Mr. Madasani graduated from Vasavi College of Engineering, also in Hyderabad, in 2006, before studying at the University of Missouri in Kansas City, according to his LinkedIn page.
“I couldn’t say anything slightly bad about Srinivas,” Rod Larson, who was Mr. Kuchibhotla’s supervisor at Rockwell Collins, told The Star. “He was well liked by anybody. He was excellent in all categories.”
Jay Kansara, director of government relations at the Hindu American Foundation, an advocacy group in Washington, called for the shooting to be investigated as a hate crime. “Anything less will be an injustice to the victims and their families,” he said.

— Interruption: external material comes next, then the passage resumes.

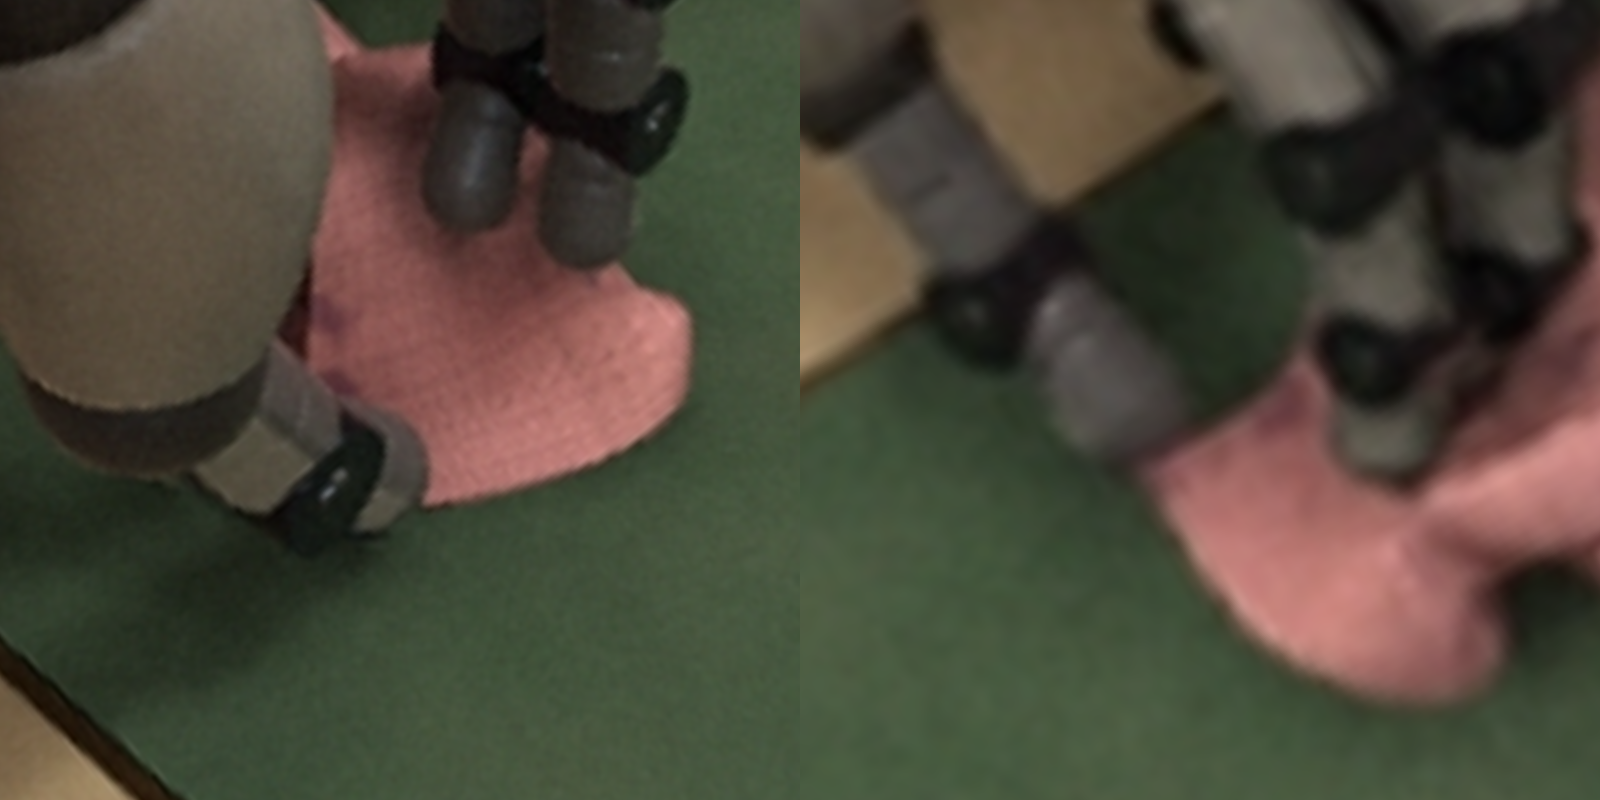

Mr. Madasani’s father, Jagan Mohan Reddy, a government engineer in Hyderabad, said by telephone that his family was “in a state of shock.” He said he did not know whether he would ask Mr. Madasani and another son living in the United States to leave the country.

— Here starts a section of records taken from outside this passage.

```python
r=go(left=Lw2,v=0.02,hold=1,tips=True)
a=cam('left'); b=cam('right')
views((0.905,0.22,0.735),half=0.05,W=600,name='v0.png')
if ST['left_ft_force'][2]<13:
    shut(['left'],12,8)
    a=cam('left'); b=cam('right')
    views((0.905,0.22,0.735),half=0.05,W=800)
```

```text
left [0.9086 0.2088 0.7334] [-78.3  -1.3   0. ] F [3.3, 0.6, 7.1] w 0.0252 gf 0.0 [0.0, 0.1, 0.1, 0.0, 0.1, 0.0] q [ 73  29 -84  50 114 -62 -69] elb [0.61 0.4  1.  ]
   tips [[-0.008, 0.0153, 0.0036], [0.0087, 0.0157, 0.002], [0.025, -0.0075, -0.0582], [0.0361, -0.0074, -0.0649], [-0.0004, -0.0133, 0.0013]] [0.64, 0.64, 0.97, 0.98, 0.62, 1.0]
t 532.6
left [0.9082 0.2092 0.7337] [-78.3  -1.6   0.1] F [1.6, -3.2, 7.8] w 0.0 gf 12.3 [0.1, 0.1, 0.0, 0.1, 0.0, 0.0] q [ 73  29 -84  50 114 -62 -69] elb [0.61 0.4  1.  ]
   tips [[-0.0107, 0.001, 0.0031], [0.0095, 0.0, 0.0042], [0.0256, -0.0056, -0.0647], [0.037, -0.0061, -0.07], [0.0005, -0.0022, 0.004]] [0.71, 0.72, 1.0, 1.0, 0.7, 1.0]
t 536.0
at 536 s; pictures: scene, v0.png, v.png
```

“We have to think it over,” he said. “My sons are not new to America. They have been staying there for the last 10 to 12 years. This is a new situation, and they are the best judges.”
A crowdfunding page on GoFundMe set up by Kavipriya Muthuramalingam, who said he was a friend of Mr. Kuchibhotla and his wife, Sunayana, has received $261,651 in donations by Friday afternoon, surpassing its $150,000 goal. Mr. Mutharamalingam said that he worked with Mr. Kuchibhotla at Rockwell Collins and that 100 percent of the proceeds would go to the family of Mr. Kuchibhotla, and would cover the cost of sending his remains back to India.
“Srini was the kindest person you would meet, full of love, care and compassion for everyone,” Mr. Muthuramalingam wrote on the page. “He never uttered a word of hatred, a simple gossip, or a careless comment. He was brilliant, well mannered and simply an outstanding human being.”